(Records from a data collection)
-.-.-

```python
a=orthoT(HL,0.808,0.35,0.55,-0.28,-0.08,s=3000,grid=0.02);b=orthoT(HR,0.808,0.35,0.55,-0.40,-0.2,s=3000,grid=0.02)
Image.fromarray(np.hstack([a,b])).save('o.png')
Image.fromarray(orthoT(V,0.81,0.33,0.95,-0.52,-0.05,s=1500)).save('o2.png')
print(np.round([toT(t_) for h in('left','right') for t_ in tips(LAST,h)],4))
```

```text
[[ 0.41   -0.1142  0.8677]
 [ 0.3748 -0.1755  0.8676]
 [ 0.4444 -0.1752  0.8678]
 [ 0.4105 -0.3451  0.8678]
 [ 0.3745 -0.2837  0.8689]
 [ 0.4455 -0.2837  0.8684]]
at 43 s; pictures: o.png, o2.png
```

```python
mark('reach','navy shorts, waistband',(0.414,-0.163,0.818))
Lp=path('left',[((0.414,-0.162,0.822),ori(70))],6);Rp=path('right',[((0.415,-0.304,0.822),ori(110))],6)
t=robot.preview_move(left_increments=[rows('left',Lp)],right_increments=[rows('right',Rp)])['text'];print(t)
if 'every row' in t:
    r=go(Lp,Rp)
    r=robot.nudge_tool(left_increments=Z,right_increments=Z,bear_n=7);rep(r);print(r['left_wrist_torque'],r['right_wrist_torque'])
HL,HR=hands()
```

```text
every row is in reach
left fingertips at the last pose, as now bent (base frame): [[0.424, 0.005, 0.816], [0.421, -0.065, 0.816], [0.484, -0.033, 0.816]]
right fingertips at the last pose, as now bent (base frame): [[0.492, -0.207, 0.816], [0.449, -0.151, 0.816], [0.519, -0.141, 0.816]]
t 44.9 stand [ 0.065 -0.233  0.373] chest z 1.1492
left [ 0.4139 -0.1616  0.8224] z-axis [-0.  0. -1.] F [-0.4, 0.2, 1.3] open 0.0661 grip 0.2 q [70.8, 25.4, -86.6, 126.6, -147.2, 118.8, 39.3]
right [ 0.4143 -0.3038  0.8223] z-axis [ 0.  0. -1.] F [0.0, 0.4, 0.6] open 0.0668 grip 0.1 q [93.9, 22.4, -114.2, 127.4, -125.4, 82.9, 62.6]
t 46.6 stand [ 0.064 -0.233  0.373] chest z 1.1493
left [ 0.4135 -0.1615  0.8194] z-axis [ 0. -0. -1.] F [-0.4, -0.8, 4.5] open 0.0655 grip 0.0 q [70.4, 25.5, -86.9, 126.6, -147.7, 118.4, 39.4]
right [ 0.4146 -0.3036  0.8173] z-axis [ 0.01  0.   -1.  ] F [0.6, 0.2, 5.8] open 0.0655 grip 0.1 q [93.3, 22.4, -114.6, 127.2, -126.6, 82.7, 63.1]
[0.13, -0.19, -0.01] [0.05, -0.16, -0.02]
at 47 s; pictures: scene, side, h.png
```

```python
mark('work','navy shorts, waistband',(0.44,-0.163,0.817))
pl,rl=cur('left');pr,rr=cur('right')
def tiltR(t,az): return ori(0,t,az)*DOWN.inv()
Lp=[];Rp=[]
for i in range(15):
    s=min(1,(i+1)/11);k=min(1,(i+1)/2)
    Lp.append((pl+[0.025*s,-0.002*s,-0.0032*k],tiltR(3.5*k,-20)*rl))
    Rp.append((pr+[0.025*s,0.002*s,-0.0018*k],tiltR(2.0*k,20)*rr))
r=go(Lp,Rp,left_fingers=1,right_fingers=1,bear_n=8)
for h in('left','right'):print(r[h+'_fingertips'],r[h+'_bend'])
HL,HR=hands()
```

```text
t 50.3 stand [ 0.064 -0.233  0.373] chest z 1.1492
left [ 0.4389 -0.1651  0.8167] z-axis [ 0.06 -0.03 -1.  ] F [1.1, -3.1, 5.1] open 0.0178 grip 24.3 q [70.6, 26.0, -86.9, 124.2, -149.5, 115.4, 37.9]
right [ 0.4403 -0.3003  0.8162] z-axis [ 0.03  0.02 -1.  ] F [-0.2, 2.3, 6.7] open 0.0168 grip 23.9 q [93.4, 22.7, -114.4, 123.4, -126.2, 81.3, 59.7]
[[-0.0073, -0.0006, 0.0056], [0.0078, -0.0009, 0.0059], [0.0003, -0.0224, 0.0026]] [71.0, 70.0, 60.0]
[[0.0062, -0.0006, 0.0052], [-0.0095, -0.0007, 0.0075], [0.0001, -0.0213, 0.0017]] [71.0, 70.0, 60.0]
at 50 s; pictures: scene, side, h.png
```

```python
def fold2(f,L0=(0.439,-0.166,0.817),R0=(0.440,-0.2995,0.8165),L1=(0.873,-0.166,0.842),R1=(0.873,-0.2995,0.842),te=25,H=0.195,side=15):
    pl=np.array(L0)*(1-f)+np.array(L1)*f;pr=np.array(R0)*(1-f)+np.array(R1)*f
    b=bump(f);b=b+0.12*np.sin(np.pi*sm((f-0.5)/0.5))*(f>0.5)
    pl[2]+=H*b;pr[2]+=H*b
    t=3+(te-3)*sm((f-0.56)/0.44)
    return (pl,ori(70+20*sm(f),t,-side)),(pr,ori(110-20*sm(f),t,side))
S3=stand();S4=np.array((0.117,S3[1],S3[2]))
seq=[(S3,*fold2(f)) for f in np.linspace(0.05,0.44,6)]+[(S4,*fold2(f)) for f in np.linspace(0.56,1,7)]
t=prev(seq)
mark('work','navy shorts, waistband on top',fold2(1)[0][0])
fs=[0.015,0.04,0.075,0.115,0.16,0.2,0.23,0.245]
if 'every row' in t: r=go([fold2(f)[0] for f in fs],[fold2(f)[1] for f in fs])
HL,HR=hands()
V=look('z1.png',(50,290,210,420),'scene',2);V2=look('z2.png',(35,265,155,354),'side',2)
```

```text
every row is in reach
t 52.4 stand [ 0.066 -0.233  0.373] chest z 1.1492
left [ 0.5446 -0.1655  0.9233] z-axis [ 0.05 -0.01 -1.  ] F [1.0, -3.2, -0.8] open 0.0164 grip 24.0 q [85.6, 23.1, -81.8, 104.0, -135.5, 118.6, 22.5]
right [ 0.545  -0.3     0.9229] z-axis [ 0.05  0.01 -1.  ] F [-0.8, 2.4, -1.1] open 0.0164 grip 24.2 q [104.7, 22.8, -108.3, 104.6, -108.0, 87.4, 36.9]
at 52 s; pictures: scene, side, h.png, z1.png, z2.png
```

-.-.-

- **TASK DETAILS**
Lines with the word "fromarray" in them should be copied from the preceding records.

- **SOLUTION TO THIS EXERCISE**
Image.fromarray(np.hstack([a,b])).save('o.png')
Image.fromarray(orthoT(V,0.81,0.33,0.95,-0.52,-0.05,s=1500)).save('o2.png')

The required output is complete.